Asplund Sheryl L, McKenna Robert W, Howard Michael S, Kroft Steven H
University of Texas Southwestern Medical School, Dallas, Texas, USA.
Am J Surg Pathol. 2002 May;26(5):624-9. doi: 10.1097/00000478-200205000-00008.
The presence of prominent proliferation centers (PCs) in lymph nodes (LNs) involved with chronic lymphocytic leukemia/small lymphocytic lymphoma (CLL/SLL) has been associated with atypical blood smear morphology. Atypical CLL has in turn been associated with variant immunophenotypes and poor outcome. However, the significance of abundant PCs remains controversial. We have analyzed the flow cytometric immunophenotypic features of 54 CLL/SLL LNs and correlated these findings with the morphologic and clinical features. The LN histology was assigned to one of two groups based on the prominence of PCs: Group I LNs contained scattered small, sometimes ill-defined PCs in a background of monotonous small round lymphocytes. Group II LNs had increased numbers and sizes of PCs resulting in an obviously nodular appearance at low magnification. Flow cytometry was performed using broad three- or four-color antibody panels that included anti-CD5, CD19, CD20, CD23, CD38, FMC7, and surface immunoglobulin (sIg). The intensity of expression of all markers was scored semi-quantitatively using isotypic controls and internal positive and negative populations as standards. There were 32 group I and 22 group II LNs that, by definition, expressed CD19, CD5, and CD23. Little variability was seen in the intensity of expression of CD19, and the majority of cases expressed CD23 brightly. CD5 varied from very dim to an intensity similar to that of normal T cells; the majority had an intermediate level of CD5 expression. FMC7 was expressed to a significant extent in 11 cases (21%). CD20 was relatively bright in 17 cases (32%). sIg was dim in 29 cases (55%) and moderate or bright in 24 cases (45%). CD38 was expressed significantly in 25 cases (47%). There was no correlation between histologic group and intensity of expression of any individual marker or with an immunophenotypic atypia score based on FMC7, CD20, and sIg. There was also no correlation between morphology or immunophenotype and clinical features. These findings do not support the interpretation that the prominence of proliferation centers in CLL/SLL LNs defines biologically distinct subtypes.
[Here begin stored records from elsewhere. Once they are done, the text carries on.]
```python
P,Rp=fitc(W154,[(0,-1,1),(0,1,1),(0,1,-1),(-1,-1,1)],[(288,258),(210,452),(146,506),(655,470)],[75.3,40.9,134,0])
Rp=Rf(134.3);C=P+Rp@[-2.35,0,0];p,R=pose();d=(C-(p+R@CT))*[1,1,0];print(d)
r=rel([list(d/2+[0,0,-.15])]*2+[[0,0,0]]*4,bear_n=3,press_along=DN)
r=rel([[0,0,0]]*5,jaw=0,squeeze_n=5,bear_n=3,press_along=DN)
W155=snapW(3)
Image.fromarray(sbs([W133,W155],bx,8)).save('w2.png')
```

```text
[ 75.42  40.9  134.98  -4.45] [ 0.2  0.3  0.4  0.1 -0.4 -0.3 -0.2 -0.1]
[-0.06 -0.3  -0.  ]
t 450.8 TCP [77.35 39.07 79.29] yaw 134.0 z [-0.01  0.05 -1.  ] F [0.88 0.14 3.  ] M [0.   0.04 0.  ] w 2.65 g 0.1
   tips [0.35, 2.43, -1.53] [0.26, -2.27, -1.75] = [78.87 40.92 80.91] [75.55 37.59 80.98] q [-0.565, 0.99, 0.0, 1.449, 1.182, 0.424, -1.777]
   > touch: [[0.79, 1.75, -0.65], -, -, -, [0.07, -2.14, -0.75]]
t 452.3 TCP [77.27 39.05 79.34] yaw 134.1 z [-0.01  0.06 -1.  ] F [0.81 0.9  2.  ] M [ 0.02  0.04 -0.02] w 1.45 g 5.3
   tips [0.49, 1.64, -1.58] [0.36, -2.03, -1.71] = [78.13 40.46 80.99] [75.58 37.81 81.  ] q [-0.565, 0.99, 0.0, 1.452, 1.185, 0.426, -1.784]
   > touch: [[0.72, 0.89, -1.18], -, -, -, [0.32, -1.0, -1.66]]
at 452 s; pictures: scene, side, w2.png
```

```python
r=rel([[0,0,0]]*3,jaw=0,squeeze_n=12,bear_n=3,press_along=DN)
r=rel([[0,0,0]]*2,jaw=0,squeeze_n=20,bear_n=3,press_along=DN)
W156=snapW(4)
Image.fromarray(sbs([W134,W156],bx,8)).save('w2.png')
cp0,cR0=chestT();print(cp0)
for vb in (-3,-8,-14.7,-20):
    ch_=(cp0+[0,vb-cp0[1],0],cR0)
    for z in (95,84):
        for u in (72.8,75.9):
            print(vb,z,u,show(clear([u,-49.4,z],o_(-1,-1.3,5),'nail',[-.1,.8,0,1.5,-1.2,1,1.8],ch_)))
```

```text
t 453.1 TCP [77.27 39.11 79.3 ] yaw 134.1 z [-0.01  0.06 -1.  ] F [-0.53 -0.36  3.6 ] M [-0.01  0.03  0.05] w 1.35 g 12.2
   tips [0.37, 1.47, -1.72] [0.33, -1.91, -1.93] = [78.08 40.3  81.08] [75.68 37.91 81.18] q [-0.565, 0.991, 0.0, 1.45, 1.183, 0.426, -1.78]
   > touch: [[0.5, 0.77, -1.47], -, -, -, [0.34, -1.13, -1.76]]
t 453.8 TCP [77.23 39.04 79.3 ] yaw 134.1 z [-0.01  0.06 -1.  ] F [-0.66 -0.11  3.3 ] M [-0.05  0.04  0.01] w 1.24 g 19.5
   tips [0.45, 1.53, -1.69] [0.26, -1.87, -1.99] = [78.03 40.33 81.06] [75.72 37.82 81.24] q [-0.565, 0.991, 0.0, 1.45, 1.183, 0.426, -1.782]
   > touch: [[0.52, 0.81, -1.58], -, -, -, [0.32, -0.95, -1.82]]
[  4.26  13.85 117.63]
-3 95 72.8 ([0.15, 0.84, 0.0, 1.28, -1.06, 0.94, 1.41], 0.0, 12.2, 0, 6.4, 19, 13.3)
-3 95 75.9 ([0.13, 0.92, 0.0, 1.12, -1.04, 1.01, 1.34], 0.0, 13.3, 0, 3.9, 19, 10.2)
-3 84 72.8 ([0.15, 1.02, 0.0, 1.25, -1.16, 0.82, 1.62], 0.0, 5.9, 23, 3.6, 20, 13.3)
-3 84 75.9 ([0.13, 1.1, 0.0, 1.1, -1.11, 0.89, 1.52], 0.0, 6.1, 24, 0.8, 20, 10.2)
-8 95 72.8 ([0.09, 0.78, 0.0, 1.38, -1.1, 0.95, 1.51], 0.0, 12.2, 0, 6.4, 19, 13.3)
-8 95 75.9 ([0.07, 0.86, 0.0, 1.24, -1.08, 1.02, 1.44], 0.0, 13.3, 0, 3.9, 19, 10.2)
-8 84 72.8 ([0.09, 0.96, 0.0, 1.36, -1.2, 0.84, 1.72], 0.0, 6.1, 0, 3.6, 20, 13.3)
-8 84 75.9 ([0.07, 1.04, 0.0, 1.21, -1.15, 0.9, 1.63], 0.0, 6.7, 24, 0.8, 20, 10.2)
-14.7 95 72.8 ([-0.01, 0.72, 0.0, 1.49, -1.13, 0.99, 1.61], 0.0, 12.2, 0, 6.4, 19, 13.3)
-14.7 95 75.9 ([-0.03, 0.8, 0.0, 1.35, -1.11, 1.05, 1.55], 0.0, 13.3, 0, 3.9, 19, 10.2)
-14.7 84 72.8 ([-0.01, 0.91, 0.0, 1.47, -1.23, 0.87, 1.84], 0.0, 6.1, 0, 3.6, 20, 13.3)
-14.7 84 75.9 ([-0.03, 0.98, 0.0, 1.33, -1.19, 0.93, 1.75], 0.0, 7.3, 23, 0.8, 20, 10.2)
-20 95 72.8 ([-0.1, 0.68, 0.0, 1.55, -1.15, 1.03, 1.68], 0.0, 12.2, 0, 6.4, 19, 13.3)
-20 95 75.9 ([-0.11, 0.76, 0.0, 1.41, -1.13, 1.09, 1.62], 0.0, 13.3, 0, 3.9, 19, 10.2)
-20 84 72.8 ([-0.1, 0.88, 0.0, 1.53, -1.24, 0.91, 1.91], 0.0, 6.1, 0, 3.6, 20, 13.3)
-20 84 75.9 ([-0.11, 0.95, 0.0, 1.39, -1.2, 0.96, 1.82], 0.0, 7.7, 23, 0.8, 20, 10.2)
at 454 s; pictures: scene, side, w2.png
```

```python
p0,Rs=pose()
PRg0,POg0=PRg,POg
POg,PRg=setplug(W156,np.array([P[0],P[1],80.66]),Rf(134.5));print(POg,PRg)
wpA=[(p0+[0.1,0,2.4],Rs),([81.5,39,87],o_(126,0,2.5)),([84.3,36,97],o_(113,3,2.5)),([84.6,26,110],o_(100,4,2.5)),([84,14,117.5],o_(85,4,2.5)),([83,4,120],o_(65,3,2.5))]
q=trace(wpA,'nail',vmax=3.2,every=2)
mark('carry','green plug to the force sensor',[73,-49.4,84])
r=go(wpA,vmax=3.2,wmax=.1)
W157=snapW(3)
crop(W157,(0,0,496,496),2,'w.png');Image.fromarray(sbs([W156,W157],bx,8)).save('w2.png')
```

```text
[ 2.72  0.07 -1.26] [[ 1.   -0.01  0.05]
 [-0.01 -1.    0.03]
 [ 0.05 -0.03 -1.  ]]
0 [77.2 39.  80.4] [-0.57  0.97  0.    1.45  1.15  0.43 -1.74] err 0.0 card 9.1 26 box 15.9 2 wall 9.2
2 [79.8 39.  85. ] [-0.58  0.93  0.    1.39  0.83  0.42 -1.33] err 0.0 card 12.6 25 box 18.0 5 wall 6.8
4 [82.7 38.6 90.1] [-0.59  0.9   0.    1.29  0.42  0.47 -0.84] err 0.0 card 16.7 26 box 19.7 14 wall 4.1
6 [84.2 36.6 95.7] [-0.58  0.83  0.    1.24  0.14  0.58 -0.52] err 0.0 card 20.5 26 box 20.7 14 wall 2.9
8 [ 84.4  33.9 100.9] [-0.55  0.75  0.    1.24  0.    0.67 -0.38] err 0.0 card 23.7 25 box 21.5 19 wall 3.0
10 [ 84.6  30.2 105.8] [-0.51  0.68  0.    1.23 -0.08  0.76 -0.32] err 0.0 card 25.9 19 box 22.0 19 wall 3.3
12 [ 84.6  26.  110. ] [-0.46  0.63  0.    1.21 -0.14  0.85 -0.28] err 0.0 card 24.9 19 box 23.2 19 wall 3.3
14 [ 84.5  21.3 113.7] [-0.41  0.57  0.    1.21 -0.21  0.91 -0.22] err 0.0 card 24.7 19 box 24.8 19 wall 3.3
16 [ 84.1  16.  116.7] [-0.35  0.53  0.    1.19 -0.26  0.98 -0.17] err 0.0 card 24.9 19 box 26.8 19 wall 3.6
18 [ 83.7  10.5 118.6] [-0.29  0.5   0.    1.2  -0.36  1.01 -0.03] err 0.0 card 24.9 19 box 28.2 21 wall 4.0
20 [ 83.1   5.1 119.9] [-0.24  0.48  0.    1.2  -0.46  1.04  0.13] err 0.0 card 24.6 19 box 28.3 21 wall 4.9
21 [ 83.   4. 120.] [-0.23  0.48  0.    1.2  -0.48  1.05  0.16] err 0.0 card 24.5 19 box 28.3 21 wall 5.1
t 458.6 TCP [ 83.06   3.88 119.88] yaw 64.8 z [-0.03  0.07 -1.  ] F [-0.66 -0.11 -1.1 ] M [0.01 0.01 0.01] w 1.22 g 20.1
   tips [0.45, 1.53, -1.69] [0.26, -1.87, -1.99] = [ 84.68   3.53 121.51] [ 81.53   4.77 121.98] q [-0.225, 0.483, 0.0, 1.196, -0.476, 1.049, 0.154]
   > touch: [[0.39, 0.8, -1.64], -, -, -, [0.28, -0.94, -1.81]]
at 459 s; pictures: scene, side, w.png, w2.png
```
在与慢性淋巴细胞白血病/小淋巴细胞淋巴瘤(CLL/SLL)相关的淋巴结(LN)中,显著增殖中心(PC)的存在与非典型血液涂片形态有关。非典型CLL又与变异免疫表型及不良预后相关。然而,丰富的PC的意义仍存在争议。我们分析了54例CLL/SLL LN的流式细胞术免疫表型特征,并将这些发现与形态学和临床特征相关联。根据PC的突出程度,LN组织学被分为两组之一:I组LN在单调的小圆形淋巴细胞背景中含有散在的小的、有时界限不清的PC。II组LN的PC数量和大小增加,在低倍镜下呈现明显的结节状外观。使用包含抗CD5、CD19、CD20、CD23、CD38、FMC7和表面免疫球蛋白(sIg)的宽泛三色或四色抗体组合进行流式细胞术检测。使用同型对照以及内部阳性和阴性群体作为标准,对所有标志物的表达强度进行半定量评分。有32例I组LN和22例II组LN,根据定义,它们表达CD19、CD5和CD23。CD19的表达强度变化不大,大多数病例CD23表达明亮。CD5的表达强度从非常微弱到与正常T细胞相似;大多数病例CD5表达水平中等。11例(21%)病例中FMC7有显著表达。17例(32%)病例中CD20相对明亮。29例(55%)病例中sIg暗淡,24例(45%)病例中sIg中等或明亮。25例(47%)病例中CD38有显著表达。组织学分组与任何单个标志物的表达强度之间,或与基于FMC7、CD20和sIg的免疫表型非典型评分之间均无相关性。形态学或免疫表型与临床特征之间也无相关性。这些发现不支持CLL/SLL LN中增殖中心的突出程度定义生物学上不同亚型的解释。